According to a report from Slack, based on a survey of 3,000 remote employees, a large proportion of workers (40%) would now rather go without email than their favorite collaboration tools. Half of UK IT decision-makers, meanwhile, believe an alternative form of digital communication will replace email within the next three years.
Perhaps unsurprisingly, Slack’s research found that the shift in opinion is founded on various inadequacies inherent to email, which recently celebrated its 50th anniversary.
The greatest problem users face has to do with the time it takes to manage their email inbox.
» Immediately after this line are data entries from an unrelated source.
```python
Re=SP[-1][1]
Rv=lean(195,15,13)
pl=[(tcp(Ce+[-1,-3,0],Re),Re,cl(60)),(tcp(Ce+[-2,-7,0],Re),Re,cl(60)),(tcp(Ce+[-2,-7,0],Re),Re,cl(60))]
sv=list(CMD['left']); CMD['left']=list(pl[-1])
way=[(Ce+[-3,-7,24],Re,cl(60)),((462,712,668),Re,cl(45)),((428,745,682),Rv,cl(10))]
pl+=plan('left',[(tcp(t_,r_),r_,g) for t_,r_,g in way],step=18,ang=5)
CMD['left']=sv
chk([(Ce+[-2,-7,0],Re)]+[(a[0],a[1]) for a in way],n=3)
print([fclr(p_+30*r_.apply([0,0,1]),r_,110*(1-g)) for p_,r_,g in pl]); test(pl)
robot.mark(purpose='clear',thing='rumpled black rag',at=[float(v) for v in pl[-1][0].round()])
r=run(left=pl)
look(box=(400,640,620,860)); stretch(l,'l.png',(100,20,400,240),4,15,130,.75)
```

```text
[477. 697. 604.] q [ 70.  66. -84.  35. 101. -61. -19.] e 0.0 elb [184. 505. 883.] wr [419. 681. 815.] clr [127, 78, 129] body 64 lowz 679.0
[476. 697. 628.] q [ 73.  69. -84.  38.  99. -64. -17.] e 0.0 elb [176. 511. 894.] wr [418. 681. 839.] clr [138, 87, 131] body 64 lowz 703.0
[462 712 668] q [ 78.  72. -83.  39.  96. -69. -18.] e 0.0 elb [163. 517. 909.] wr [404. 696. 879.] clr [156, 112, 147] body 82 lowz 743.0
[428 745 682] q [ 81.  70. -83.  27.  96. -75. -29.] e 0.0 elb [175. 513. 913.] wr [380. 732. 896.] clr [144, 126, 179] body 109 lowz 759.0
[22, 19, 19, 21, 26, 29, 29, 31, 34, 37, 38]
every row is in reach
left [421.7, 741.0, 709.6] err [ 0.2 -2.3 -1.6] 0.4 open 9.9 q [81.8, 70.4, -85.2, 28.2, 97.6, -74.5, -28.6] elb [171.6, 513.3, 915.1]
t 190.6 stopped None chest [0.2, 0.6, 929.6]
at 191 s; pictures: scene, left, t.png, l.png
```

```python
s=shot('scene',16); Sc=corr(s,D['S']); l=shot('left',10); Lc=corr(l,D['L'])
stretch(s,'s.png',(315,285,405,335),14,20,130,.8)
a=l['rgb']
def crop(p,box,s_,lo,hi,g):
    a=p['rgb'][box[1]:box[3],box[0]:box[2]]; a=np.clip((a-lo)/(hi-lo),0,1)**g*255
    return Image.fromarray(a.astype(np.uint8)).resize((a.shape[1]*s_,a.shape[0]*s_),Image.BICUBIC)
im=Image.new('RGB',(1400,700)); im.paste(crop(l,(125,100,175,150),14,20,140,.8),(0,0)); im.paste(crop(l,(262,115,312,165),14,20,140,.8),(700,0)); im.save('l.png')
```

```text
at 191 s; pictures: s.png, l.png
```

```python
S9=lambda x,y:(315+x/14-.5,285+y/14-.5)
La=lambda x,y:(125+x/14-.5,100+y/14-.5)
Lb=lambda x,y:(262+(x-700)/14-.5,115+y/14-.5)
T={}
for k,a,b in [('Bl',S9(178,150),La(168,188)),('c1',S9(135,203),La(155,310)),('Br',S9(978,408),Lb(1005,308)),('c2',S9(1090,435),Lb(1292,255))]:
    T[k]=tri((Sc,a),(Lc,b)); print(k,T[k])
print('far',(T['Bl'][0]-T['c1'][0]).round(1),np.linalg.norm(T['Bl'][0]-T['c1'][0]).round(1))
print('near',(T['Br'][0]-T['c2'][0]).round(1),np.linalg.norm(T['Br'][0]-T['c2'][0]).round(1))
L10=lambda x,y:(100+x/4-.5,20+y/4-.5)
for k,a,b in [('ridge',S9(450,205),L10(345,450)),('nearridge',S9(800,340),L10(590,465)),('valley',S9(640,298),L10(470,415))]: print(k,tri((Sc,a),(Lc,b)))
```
Estimates based on the survey data suggest collaboration tools could save users 81 minutes per day on average, or 6.8 hours per working week.
The rise of collaboration services was underway long before the pandemic, but the disruption to ways of working has only accelerated the trend, making tools such as Zoom, Microsoft Teams and Slack into household names.
Although vaccine rollouts may soon pave the way for a return to the office, collaboration tools appear to have lodged themselves firmly at the heart of business communication. Of the respondents that had never used a collaboration platform before the pandemic, 78% said they will continue to do so once “normal” work resumes.
One of the main advantages of collaboration tools is the ability to build closer relationships with fellow employees, and even between people that may never meet in person. The report also claims these services help virtually all users cultivate a healthier relationship with superiors.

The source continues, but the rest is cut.